If you add an extra udeb, its dependencies will be included too. If those dependencies include virtual packages, the result is not always what you'd expect.
Adding extra udebs will increase the size of the initrd; some architectures have limits for initrd size.
If you use a sources.list.udeb.local, make sure to add as the first line:
deb copy:<path-from-root-to>/installer/build/ localudebs/
Don't forget to clean up after you're finished.
Hopefully this paper will help make Debian Installer more accessible to new developers. If you have any suggestions to improve this document, please mail them to the debian-boot list or the author. The intention of the author is to use this paper as the basis for a d-i developers reference.
For any kind of work on Debian Installer, you should check out the d-i SVN repository on alioth:
$ svn co svn+ssh://svn.debian.org/svn/d-i/trunk
Subscription to the debian-boot list is recommended. To request commit access to the repository, please send a mail to that list.
Some additional development oriented documentation can be found in the repository under installer/doc/devel or in README files included with the source for various components.
[1] Some architectures currently do not use partman for partitioning, file system creation and mount point selection but instead use other components. Some architectures also use specific additional components as part of their default installation. However, this does not make them structurally different.

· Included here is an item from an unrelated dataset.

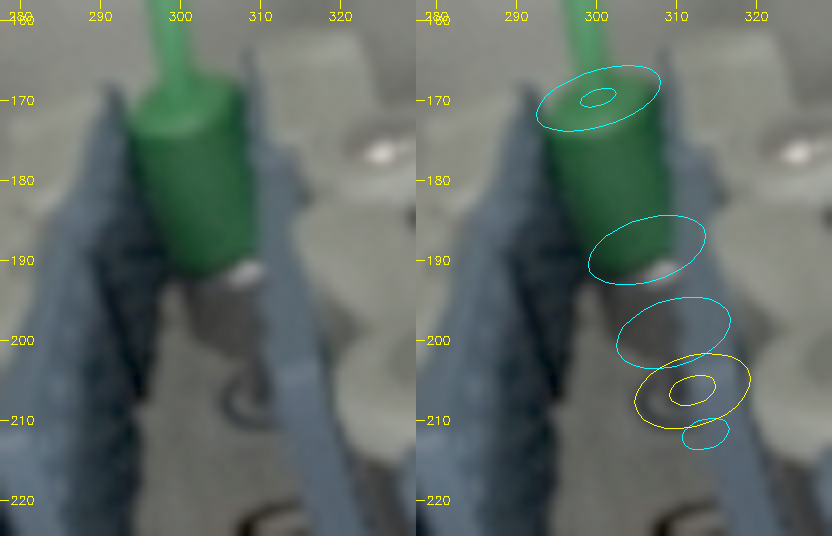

[2] With one exception. In floppy disk based installations, the initrd does not contain all needed components for stage 2, but it does have the ability to load additional components that belong to stage 1 or are needed for stage 2 from additional floppy disks.
[3]
The last question can also be rephrased as “what source lines are set up in the /etc/apt/sources.list file for the target system”.
[4] If you want to load optional components when installing at the default priority, just back out to the menu and select the component that installs additional installer components.
[5] Of course, the source package for a udeb does need to contain a proper licence and changelog.
[6]
The file installer/doc/devel/menu-item-numbers.txt in the d-i SVN repository documents menu numbers currently in use.
[7] This entails unpacking the tarball into the correct location on the master mirror server and creating/updating the correct symlinks. See for example http://ftp.debian.org/debian/dists/sid/main/installer-i386/.
[8] This includes the daily built images available from http://www.debian.org/devel/debian-installer. These are generated and uploaded from machines run by d-i porters using the daily-build script.
[9]
This is accomplished by including the /installer/build/unstable.cfg preconfiguration file in the initrd.